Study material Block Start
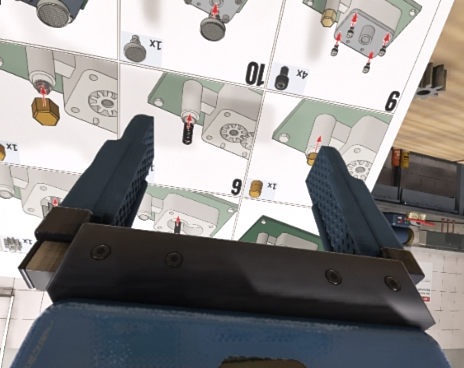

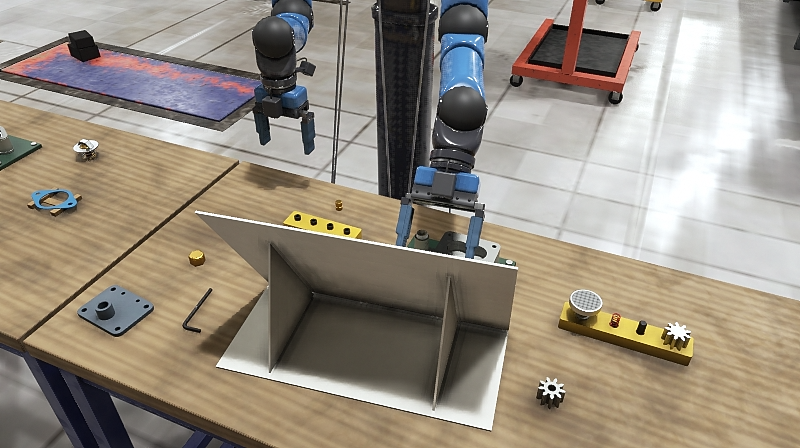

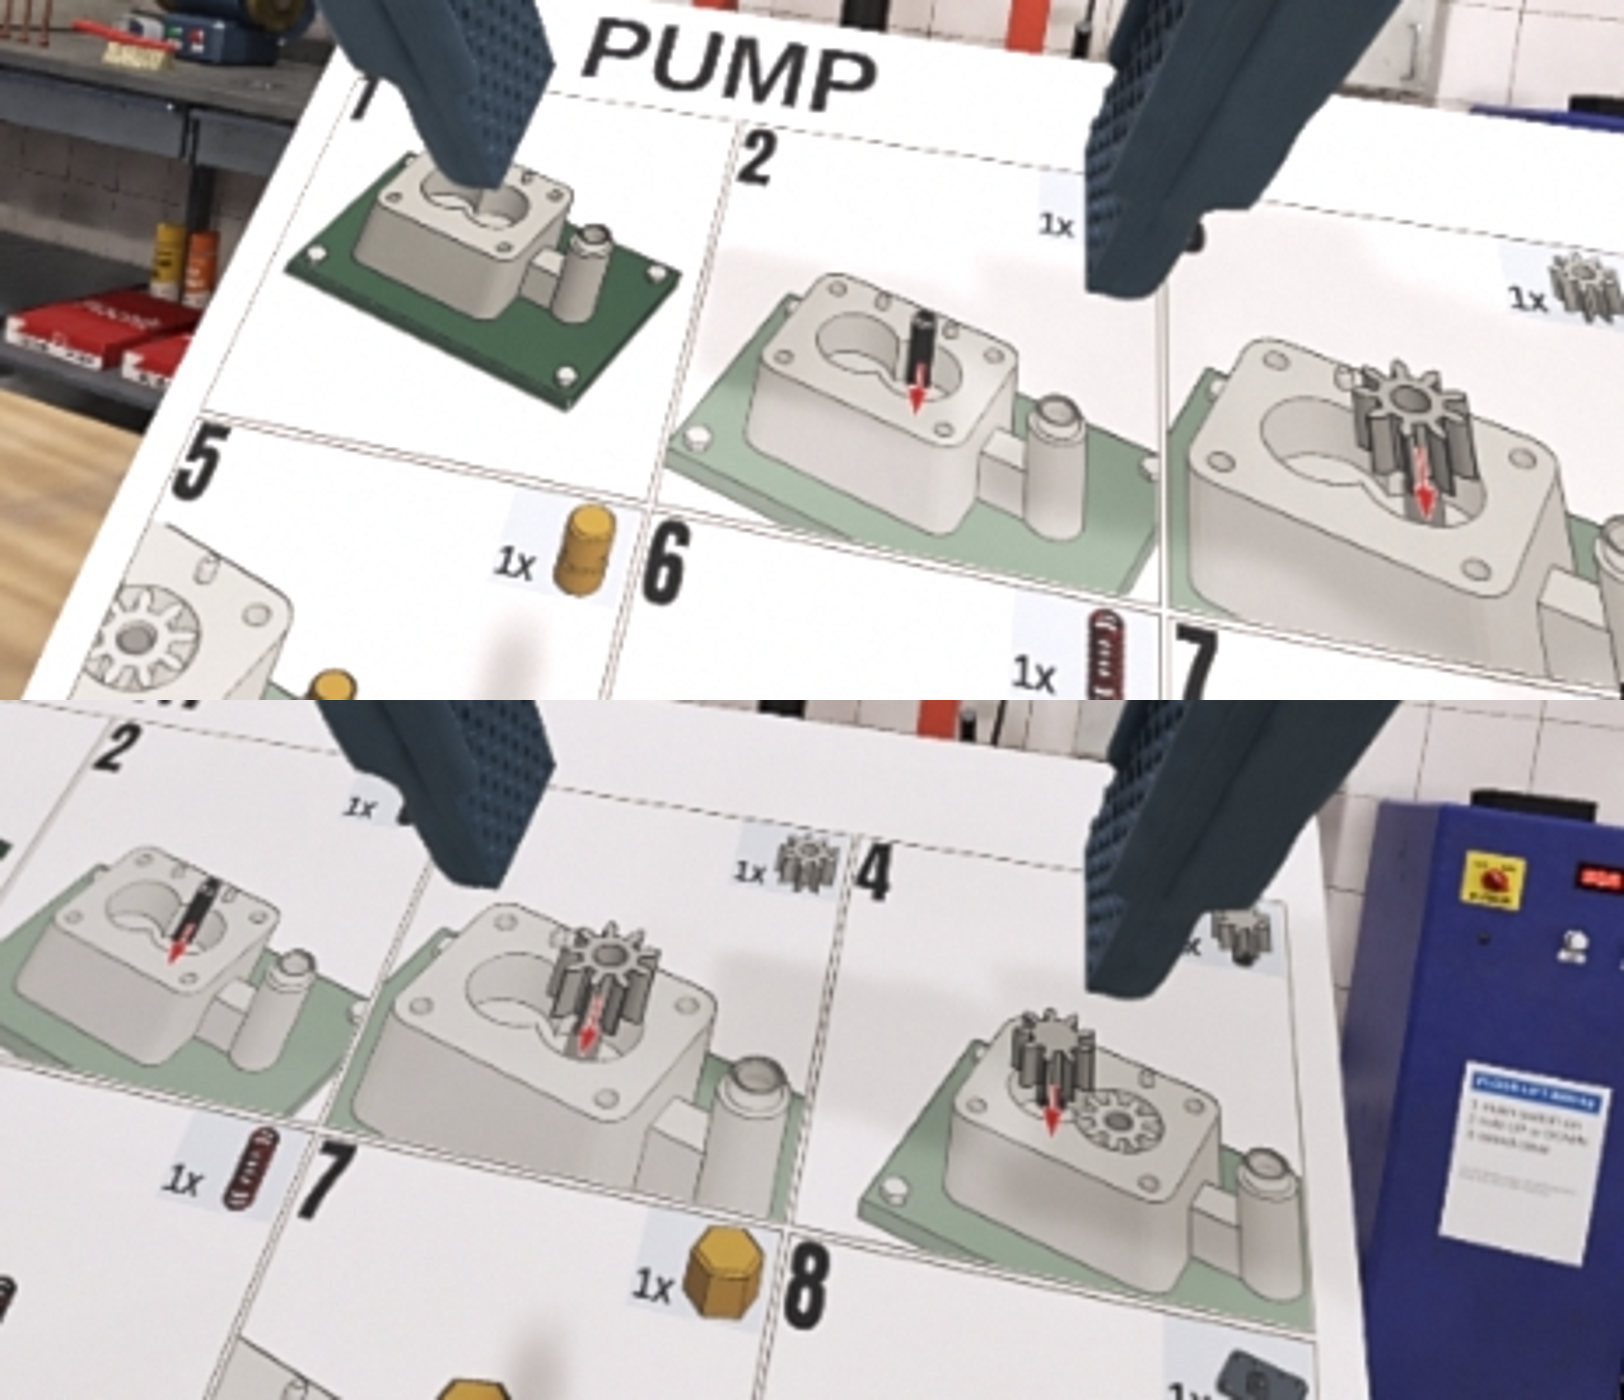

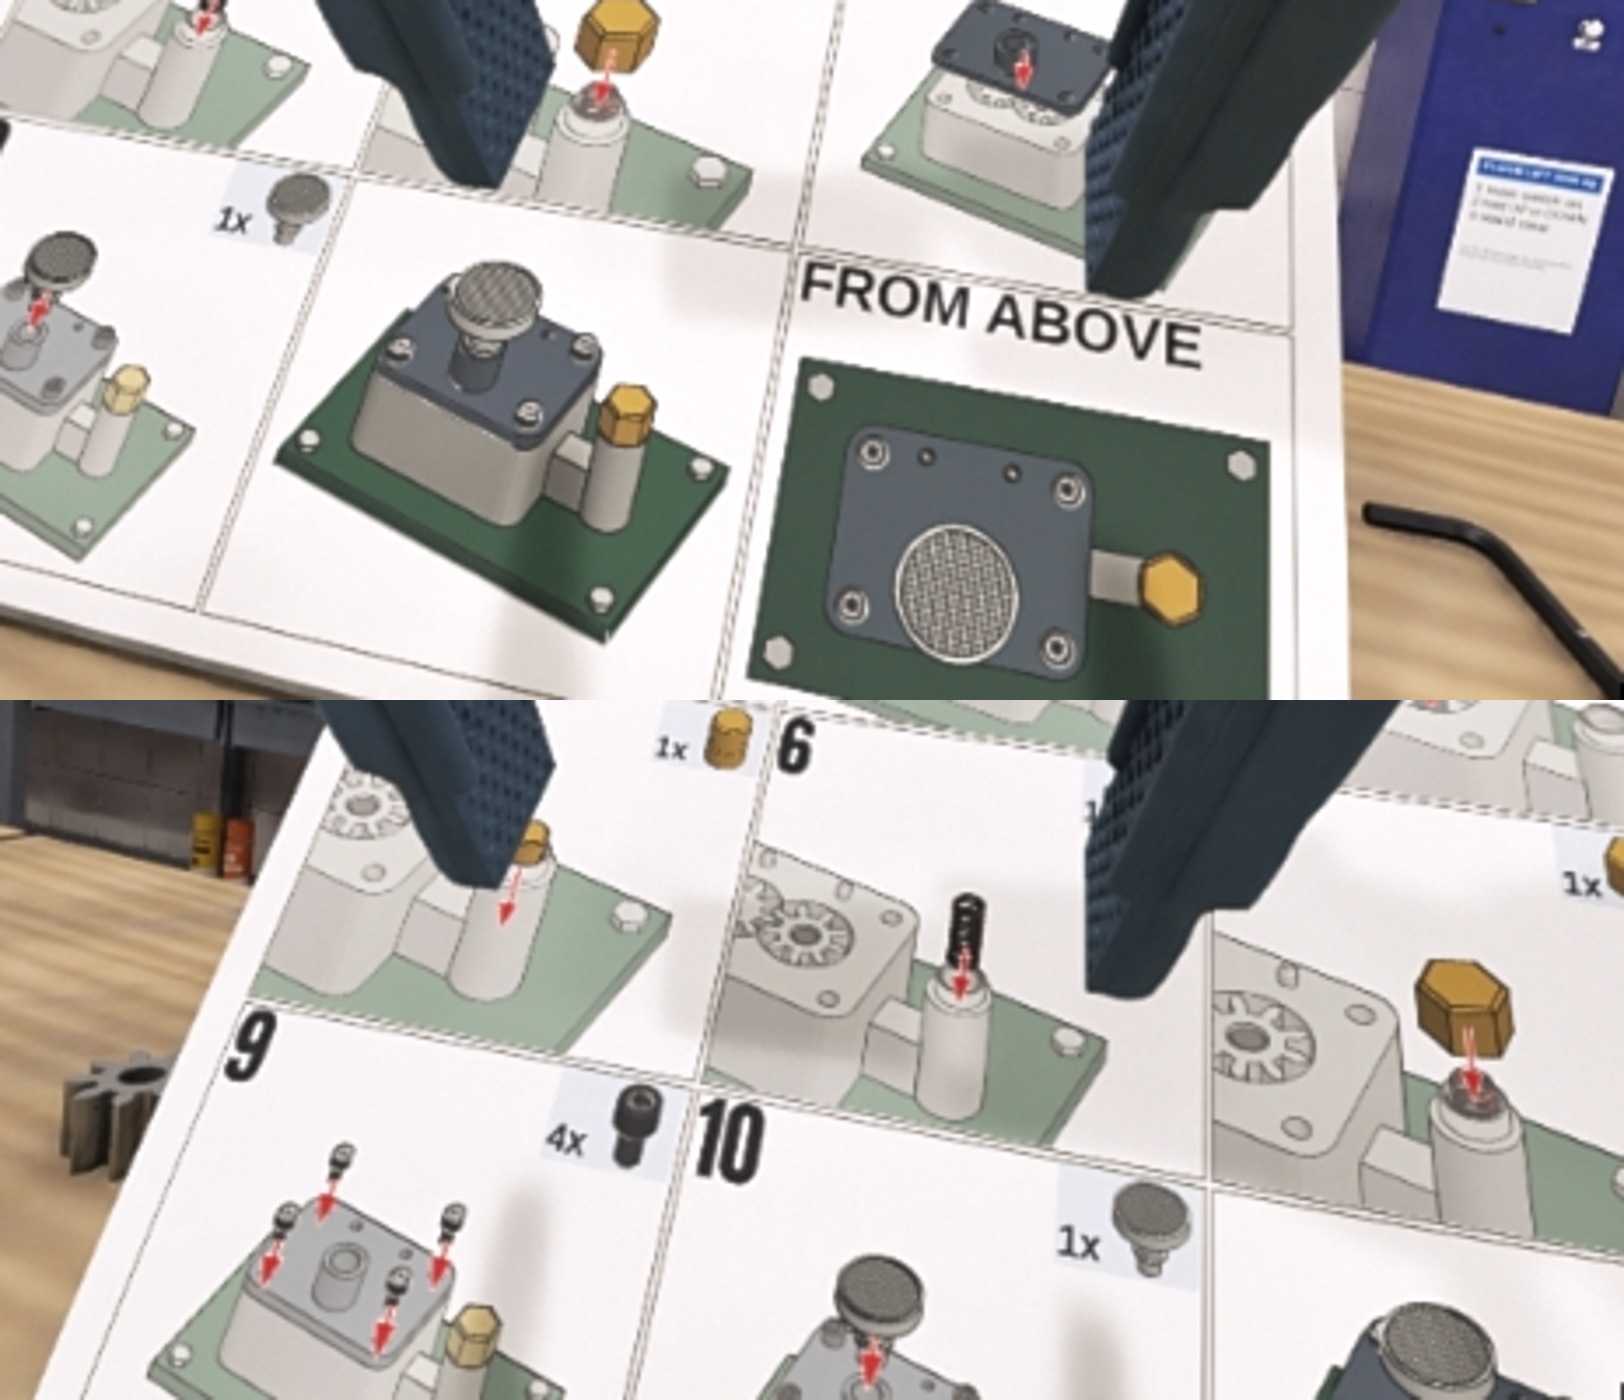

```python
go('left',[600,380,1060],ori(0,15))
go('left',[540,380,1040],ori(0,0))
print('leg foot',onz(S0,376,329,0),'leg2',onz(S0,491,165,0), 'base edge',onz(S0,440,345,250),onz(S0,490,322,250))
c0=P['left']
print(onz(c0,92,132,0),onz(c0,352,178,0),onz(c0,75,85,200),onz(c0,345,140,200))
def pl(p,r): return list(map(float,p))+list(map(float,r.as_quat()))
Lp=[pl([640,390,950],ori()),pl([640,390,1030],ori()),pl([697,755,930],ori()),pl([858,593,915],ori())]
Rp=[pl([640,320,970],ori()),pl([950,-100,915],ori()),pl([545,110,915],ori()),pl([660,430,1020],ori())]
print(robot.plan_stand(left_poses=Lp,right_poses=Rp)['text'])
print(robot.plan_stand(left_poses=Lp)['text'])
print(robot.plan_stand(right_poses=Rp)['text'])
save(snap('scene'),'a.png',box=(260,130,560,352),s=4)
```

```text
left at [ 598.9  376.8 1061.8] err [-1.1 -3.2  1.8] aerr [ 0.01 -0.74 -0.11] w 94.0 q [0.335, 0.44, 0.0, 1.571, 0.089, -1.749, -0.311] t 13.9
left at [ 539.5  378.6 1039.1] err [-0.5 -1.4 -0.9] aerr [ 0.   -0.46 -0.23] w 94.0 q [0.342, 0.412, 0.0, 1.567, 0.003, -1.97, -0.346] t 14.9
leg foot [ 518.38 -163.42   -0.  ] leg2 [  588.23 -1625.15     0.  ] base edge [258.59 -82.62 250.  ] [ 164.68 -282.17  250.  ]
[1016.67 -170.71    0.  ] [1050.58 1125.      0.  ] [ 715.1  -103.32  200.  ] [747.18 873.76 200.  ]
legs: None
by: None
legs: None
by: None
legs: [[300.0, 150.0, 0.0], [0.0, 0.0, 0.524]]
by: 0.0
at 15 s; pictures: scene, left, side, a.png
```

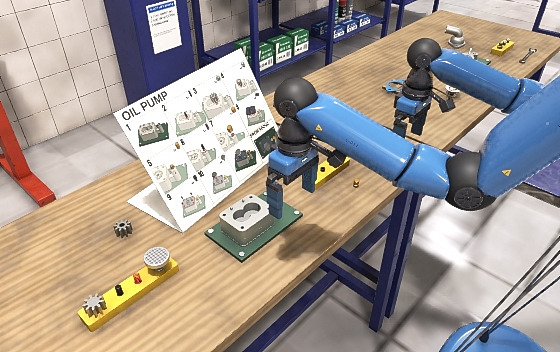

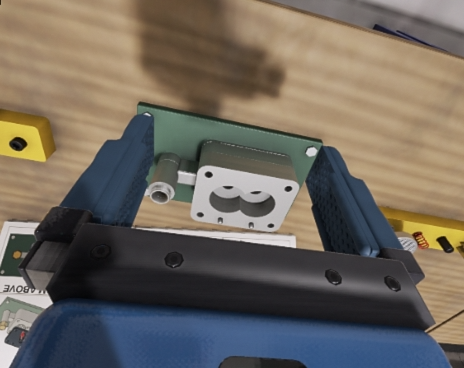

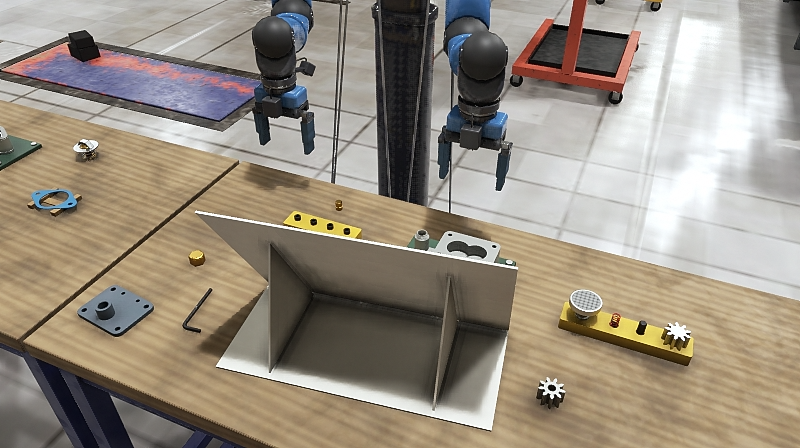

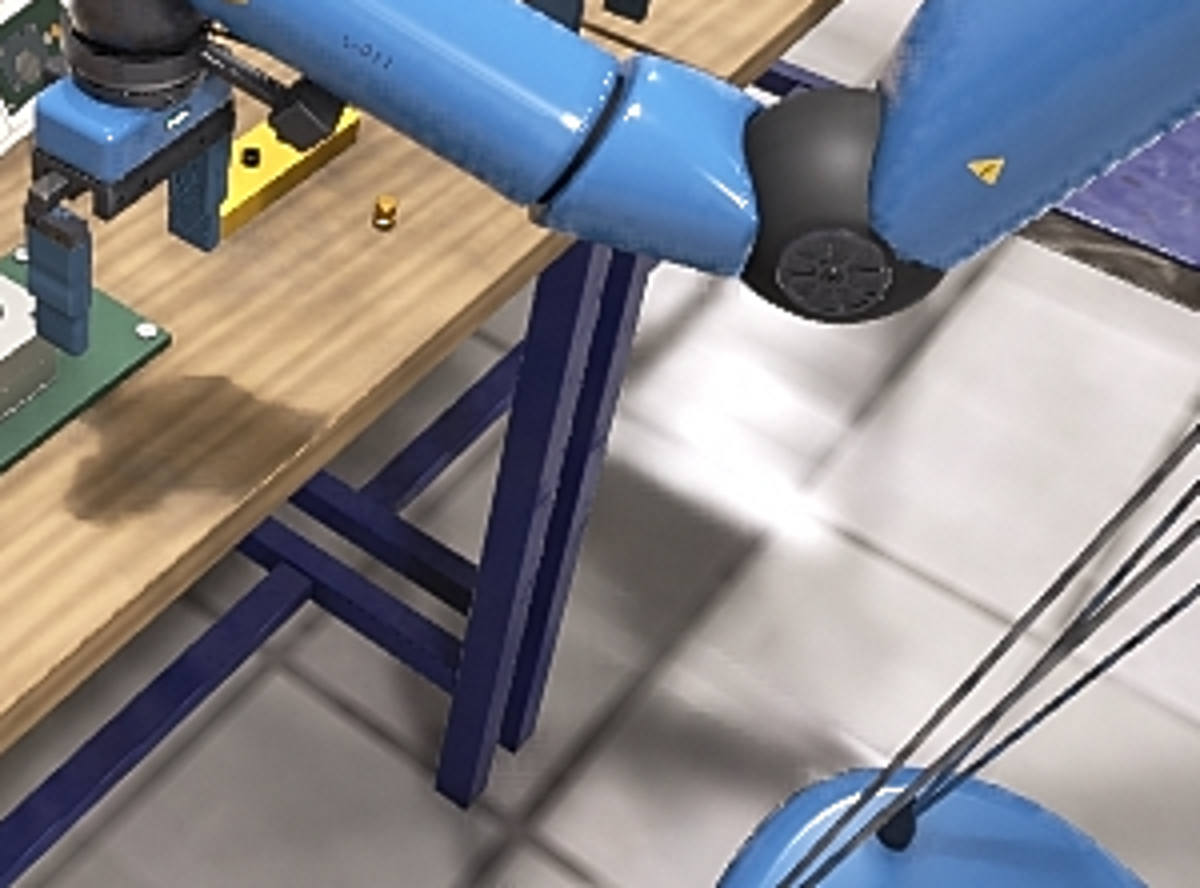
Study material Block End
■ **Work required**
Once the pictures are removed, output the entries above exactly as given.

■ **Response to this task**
```python
go('left',[600,380,1060],ori(0,15))
go('left',[540,380,1040],ori(0,0))
print('leg foot',onz(S0,376,329,0),'leg2',onz(S0,491,165,0), 'base edge',onz(S0,440,345,250),onz(S0,490,322,250))
c0=P['left']
print(onz(c0,92,132,0),onz(c0,352,178,0),onz(c0,75,85,200),onz(c0,345,140,200))
def pl(p,r): return list(map(float,p))+list(map(float,r.as_quat()))
Lp=[pl([640,390,950],ori()),pl([640,390,1030],ori()),pl([697,755,930],ori()),pl([858,593,915],ori())]
Rp=[pl([640,320,970],ori()),pl([950,-100,915],ori()),pl([545,110,915],ori()),pl([660,430,1020],ori())]
print(robot.plan_stand(left_poses=Lp,right_poses=Rp)['text'])
print(robot.plan_stand(left_poses=Lp)['text'])
print(robot.plan_stand(right_poses=Rp)['text'])
save(snap('scene'),'a.png',box=(260,130,560,352),s=4)
```

```text
left at [ 598.9  376.8 1061.8] err [-1.1 -3.2  1.8] aerr [ 0.01 -0.74 -0.11] w 94.0 q [0.335, 0.44, 0.0, 1.571, 0.089, -1.749, -0.311] t 13.9
left at [ 539.5  378.6 1039.1] err [-0.5 -1.4 -0.9] aerr [ 0.   -0.46 -0.23] w 94.0 q [0.342, 0.412, 0.0, 1.567, 0.003, -1.97, -0.346] t 14.9
leg foot [ 518.38 -163.42   -0.  ] leg2 [  588.23 -1625.15     0.  ] base edge [258.59 -82.62 250.  ] [ 164.68 -282.17  250.  ]
[1016.67 -170.71    0.  ] [1050.58 1125.      0.  ] [ 715.1  -103.32  200.  ] [747.18 873.76 200.  ]
legs: None
by: None
legs: None
by: None
legs: [[300.0, 150.0, 0.0], [0.0, 0.0, 0.524]]
by: 0.0
at 15 s; pictures: scene, left, side, a.png
```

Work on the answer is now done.